Electronic assemblers tend to work on assembly lines and within manufacturing settings. They usually collaborate with other fabricators and engineers to ensure that devices are assembled according to specifications. They also conduct quality assurance procedures to determine that electronic devices and components are free of damage and correctly assembled.
Electronic Assembler Duties and Responsibilities
Assemble Electronic Components
The primary responsibility of an electronic assembler is installing and attaching electronic components within a device. Depending on the industry and product, this process can include hand-soldering device components, using machinery to attach elements to a circuit board or other electronic assembly, or utilizing other hand tools to attach and adjust individual electronic components.
Review Blueprints and Specification Sheets
Electronic assemblers frequently work with product specification sheets to guide their work and assembly processes. They interpret materials provided by engineers and product designers and understand how individual parts work together to make the device function. Electronic assemblers may also review these specifications and documents for errors.
Electronics engineers support fabrication teams by inspecting individual components throughout the assembly process. They may check a component for manufacturing defects or use specialized tools like calipers to ensure that parts fit together as expected. Finding an error early in the process is very important in this role, since identifying a defect early in the fabrication process can reduce issues further down the line.
Perform Quality Assurance Tests
Many electronic assemblers conduct quality assurance tests throughout the assembly process.
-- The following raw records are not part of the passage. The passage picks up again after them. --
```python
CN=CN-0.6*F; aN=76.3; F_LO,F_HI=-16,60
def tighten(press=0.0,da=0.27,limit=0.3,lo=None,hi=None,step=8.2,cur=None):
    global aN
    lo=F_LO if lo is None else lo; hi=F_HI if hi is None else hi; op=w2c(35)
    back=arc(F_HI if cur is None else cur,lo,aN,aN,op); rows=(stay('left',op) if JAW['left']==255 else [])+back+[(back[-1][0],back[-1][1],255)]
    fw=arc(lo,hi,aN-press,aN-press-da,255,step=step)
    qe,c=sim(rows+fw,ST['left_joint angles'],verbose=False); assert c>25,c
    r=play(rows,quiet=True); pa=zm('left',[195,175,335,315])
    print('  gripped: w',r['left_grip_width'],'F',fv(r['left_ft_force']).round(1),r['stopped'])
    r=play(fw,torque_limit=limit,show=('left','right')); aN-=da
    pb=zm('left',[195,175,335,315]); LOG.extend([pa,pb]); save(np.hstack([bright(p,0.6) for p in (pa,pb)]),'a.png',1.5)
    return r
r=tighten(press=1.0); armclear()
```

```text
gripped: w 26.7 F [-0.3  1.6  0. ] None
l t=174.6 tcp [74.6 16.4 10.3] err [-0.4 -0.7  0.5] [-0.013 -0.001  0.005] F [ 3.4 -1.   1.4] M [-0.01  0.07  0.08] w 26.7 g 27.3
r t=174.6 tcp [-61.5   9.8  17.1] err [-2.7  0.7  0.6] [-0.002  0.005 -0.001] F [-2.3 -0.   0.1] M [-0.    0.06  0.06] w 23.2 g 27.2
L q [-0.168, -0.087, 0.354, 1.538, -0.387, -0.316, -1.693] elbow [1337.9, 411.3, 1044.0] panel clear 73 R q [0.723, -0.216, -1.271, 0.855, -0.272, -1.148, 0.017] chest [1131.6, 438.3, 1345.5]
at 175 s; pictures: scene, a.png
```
An assembler working on a specific component may, for example, check connections and measure electrical resistance to ensure that everything works as intended. Many electronic assemblers perform this duty both before and after assembly and may be responsible for preparing reports to support overall production and fabrication.
Correct Component Defects
Finally, many electronic assemblers work directly to repair or correct defective components. They may use manufacturing equipment or hand tools to make small repairs before incorporating the components into a device. This saves time, since defective components don’t need to be sent back to production departments before being used in complex assemblies.
Electronic Assembler Skills and Qualifications
Electronic assemblers are highly technical and detail-oriented, assembling and testing small components to ensure that devices work correctly. Most companies hire candidates with least a high school diploma, along with the following skills:
- Specification interpretation – electronic assemblers read and interpret engineering blueprints and specification sheets for a wide variety of devices and components
- Soldering – working with a soldering iron is essential, as electronic assemblers need to attach very small components to circuit boards and other devices using solder and flux
- Testing and quality assurance – electronic assemblers ensure that devices and components work consistently and correctly, so some familiarity with testing and quality assurance procedures is important
- Process enhancement – electronic assemblers constantly seek to improve methods and enhance overall efficiency to speed up and simplify the assembly process
- Attention to detail – this job requires a high level of attention to detail, since electronic components and devices can include many elements that need to work together perfectly
- Communication skills – electronic assemblers tend to work as part of a fabrication team, so effective communication with other assemblers, engineers, and product designers is vital
Tools of the Trade
Most electronic assemblers work within a factory, assembly line, or other manufacturing facility. They need to be familiar with:
- Hand assembly tools (soldering iron, power tools)
- Fabrication equipment
Electronic Assembler Education and Training
This position typically requires at least a high school diploma or GED. Because many electronic assembler positions are entry level, they have many opportunities for on-the-job training. However, most companies prefer applicants who demonstrate some familiarity working with electronics, and an associate’s degree or technical education in a related field can help secure a position.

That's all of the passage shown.